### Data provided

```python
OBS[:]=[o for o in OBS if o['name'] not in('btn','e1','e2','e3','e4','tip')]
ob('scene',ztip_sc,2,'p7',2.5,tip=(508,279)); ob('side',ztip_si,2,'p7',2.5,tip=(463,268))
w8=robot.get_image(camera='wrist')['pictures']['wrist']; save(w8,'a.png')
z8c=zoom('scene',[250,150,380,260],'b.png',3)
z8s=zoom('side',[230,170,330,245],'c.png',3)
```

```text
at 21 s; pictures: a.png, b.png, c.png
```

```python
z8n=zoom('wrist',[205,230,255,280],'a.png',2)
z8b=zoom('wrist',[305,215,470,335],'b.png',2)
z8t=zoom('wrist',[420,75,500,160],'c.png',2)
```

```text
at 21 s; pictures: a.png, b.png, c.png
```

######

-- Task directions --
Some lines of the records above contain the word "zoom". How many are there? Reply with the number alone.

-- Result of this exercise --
5